On the $3.3M UNI grant: this request is meant to cover the full lifecycle of the integration over an 18-month window. It includes continued R&D on the Uniswap V4 Position Manager, integration with Aave’s risk layer and oracle infrastructure, as well as ongoing security reviews and audits. As with any collateral-backed lending product, especially one tied to volatile LP positions, we expect multiple audit rounds. The budget also accounts for maintenance and iteration post-launch as the market evolves, and for growth efforts such as onboarding support and frontend enhancements, including integration with Aave V4, which will potentially require a new design spec and more audits.

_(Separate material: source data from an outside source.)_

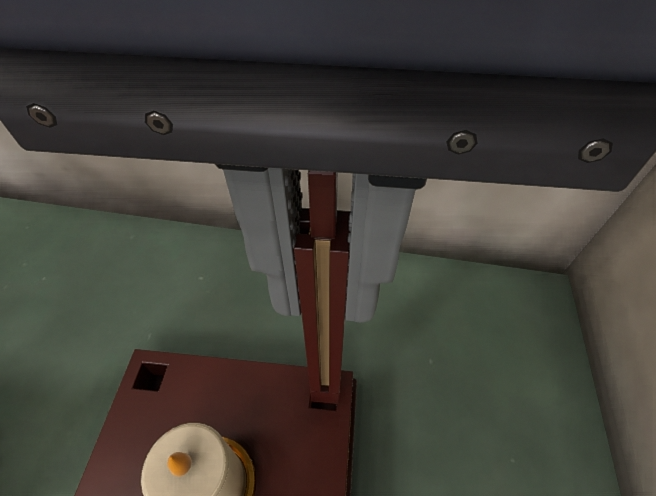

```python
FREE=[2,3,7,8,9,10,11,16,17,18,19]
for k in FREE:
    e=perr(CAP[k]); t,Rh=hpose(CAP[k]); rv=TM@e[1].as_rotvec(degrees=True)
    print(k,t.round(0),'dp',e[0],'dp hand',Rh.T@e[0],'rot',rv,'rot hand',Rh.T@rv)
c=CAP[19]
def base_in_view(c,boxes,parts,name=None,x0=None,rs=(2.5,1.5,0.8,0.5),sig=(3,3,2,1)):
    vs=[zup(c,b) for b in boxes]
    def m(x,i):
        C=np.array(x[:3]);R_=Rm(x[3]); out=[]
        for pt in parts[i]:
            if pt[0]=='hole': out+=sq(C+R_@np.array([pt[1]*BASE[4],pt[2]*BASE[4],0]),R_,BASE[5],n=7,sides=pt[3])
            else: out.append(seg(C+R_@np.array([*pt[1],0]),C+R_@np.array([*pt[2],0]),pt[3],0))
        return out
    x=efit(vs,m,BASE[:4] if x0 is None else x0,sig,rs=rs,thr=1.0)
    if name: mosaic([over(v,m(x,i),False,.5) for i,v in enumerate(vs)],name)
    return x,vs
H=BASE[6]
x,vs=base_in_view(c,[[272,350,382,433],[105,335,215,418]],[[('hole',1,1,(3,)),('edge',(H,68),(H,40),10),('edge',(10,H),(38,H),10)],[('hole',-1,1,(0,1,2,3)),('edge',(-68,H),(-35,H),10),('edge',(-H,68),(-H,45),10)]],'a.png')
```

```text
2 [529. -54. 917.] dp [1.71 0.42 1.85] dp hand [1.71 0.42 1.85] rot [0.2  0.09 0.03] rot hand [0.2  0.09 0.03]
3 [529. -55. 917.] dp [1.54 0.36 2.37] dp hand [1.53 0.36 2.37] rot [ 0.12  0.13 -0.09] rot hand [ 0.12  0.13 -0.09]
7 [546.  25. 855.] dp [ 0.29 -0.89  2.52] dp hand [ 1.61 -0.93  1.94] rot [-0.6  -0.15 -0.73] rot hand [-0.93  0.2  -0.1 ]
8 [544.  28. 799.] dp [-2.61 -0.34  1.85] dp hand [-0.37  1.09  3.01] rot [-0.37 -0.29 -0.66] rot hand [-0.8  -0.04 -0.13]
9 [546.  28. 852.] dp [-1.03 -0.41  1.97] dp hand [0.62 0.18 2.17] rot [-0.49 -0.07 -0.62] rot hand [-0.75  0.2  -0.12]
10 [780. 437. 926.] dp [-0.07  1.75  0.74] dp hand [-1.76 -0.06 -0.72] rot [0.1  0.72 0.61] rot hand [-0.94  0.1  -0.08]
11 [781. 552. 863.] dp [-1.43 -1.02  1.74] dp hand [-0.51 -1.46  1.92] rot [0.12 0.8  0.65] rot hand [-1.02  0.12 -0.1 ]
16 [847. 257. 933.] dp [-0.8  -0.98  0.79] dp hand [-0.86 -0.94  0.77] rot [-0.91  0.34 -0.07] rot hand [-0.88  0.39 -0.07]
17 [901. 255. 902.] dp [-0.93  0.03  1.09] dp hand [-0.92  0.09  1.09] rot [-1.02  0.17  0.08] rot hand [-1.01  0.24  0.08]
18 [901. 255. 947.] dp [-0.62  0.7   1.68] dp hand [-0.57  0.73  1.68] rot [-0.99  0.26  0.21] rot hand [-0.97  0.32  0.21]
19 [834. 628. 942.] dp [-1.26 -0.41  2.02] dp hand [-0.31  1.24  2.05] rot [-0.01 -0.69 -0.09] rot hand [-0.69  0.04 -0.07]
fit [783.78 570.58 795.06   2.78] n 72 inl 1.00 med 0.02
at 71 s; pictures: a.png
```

Aave Labs has already invested heavily in the early architecture and design phases, and the grant helps accelerate full deployment. While the ask comes from the Uniswap DAO, the Aave DAO is contributing in-kind through liquidity provisioning (GHO), risk infrastructure, and operational support.
Regarding the additional UNI allocations, the goal is to drive meaningful adoption while aligning long-term governance interests. The delegation to Aave DAO ensures protocol-level alignment and involvement in the governance process. The liquidity incentives will be managed by the Aave DAO Liquidity Committee and are modeled after proven growth strategies across DeFi. The milestone-based tranches only unlock once clear usage thresholds are met, which helps maintain accountability and impact.

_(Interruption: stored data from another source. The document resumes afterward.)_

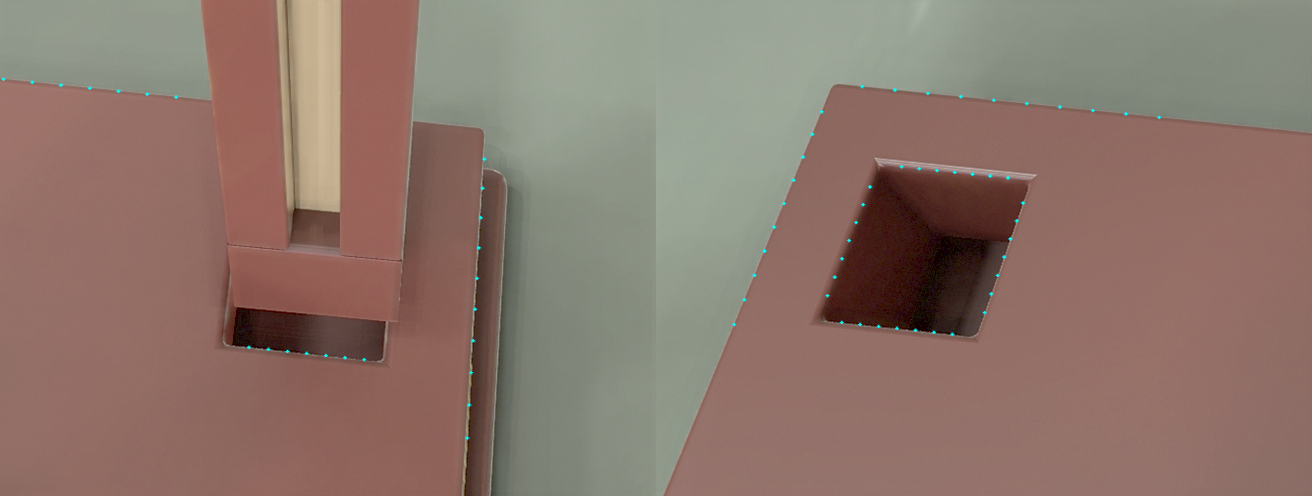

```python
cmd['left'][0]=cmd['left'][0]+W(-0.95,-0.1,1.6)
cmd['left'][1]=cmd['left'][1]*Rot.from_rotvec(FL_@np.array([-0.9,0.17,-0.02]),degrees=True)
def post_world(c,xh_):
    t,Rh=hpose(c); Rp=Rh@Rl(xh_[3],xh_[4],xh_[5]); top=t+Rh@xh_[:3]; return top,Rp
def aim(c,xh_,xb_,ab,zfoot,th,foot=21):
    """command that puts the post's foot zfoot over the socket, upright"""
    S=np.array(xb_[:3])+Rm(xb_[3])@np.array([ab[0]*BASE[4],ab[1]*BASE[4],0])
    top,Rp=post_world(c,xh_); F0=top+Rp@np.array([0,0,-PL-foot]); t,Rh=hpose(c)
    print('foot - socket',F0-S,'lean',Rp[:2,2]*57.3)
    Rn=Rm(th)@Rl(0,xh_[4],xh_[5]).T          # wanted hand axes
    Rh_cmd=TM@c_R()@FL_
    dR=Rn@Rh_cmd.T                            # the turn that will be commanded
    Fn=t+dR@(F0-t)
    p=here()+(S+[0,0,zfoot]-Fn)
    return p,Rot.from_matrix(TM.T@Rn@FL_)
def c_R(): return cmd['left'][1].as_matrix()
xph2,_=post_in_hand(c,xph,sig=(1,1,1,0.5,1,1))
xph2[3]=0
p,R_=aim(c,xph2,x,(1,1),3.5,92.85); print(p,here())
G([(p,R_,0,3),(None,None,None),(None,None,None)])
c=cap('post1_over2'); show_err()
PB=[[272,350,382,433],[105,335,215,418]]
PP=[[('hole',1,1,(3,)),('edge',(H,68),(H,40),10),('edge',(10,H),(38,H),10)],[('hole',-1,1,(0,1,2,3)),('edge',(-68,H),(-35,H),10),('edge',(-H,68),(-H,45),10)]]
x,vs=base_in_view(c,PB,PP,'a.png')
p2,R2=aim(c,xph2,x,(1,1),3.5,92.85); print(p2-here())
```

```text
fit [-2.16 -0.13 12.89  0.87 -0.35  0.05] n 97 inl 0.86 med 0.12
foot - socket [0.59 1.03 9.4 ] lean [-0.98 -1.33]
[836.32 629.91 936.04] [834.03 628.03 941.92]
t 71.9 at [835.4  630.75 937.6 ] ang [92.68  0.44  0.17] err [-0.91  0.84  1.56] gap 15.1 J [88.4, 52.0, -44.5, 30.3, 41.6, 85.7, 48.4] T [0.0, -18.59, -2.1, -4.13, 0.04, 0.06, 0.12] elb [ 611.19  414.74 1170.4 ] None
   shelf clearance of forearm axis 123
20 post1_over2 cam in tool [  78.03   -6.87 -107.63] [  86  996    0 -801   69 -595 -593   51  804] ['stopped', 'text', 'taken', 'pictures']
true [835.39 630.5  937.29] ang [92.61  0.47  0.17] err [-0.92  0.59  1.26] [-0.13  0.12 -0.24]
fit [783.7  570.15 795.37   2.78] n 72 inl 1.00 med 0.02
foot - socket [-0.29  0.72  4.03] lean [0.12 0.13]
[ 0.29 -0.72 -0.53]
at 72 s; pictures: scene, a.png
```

On the broader topic of permissionless integration versus collaboration
While it is true that products that implement similar features on top of previous Uniswap iterations exist, the broader scope of this proposal encompasses a full collaboration between the two most prominent DeFi protocols rather than a simple permissionless integration. Aave Labs believes that the current proposal brings some important benefits for Uniswap over a simple ad hoc integration:
- This feature would be built under the Uniswap brand and become part of the Uniswap ecosystem, not as a standalone protocol - factually adding a new feature to the existing Uniswap infrastructure, rather than building a new product on top.

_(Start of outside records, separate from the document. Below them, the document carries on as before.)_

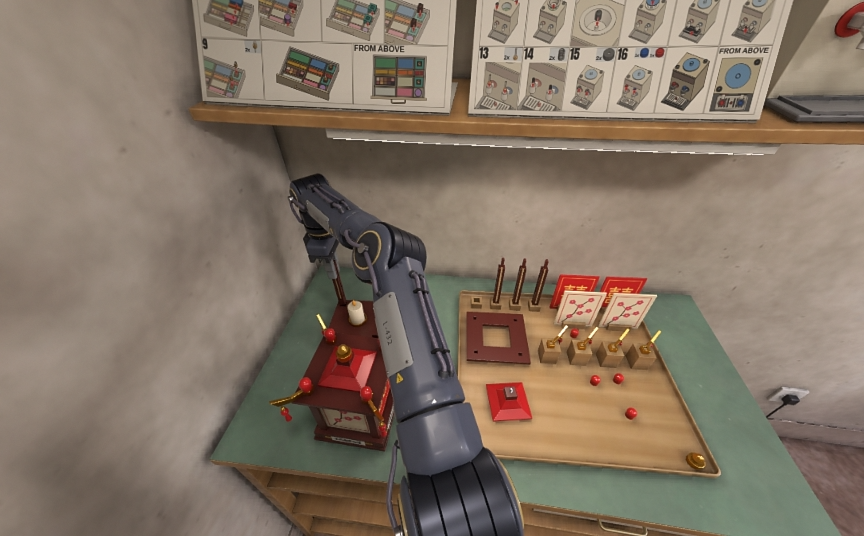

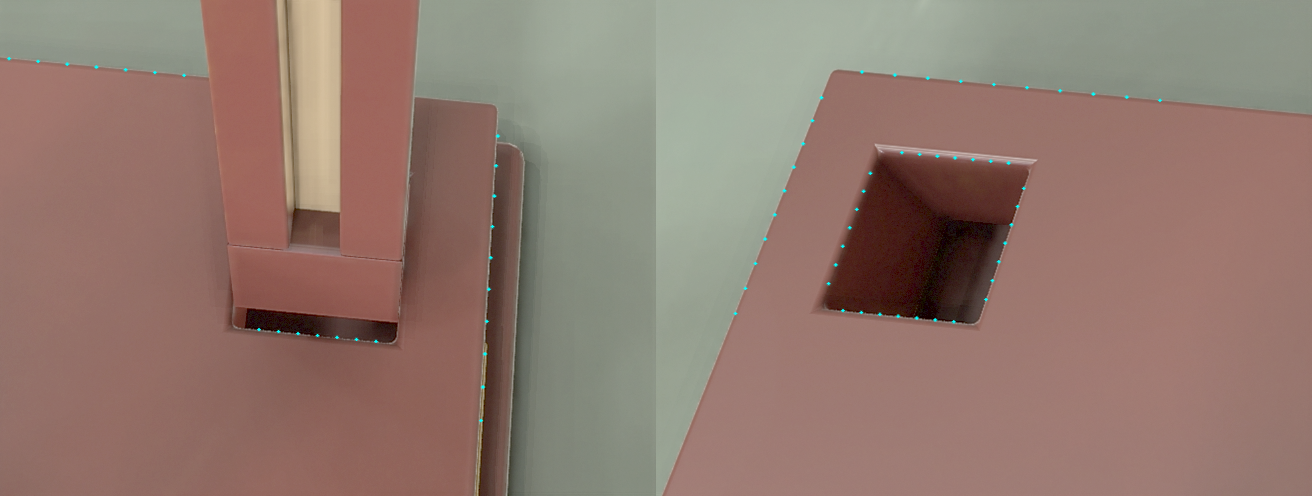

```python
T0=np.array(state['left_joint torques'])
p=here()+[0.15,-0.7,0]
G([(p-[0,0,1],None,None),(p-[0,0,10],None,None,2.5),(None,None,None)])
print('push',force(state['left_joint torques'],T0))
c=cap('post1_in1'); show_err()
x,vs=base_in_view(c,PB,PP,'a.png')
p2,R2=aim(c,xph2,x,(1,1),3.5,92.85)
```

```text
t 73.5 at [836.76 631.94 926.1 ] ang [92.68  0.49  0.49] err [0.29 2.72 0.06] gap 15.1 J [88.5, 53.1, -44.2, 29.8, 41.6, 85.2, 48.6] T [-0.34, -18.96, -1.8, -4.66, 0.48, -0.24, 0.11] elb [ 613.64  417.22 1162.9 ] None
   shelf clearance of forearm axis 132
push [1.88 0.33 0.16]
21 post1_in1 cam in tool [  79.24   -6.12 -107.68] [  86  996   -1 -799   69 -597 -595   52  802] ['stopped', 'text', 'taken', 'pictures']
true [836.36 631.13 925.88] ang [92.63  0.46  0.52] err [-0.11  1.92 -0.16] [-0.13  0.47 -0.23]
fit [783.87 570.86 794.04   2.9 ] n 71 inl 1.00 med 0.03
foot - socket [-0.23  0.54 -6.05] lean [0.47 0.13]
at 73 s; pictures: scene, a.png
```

- Access to the very deep Aave liquidity and battle tested risk management infrastructure; As pointed out before by some community members, it is common occurrence for Aave to become the most liquid venue for new asset classes (eg Pendle Tokens) very quickly once these assets get access to Aave liquidity. Other products require ad hoc liquidity provisioning, which is a major factor limiting their ability to scale.
- The proposal encompasses a meaningful revshare component, exclusively generated by the borrowing demand, with the Uniswap DAO that is not present in existing products and wouldn’t necessarily be present in permissionless integrations.
- Integrating the functionality at a deeper level in the uniswap protocol, rather than for example wrapping the LP positions, allows for a more gas efficient and less convoluted implementation.
Ultimately, this proposal is meant to be a temperature check to understand if a broader collaboration between the two largest DeFi protocols is something of interest for both DAOs. Given that the tool represents a great opportunity for growth for Aave and Aave Labs already defined specification and prototype implementation, it will be implemented as a permissionless integration, should this proposal not move through - but the upside for the Uniswap DAO will be much more limited.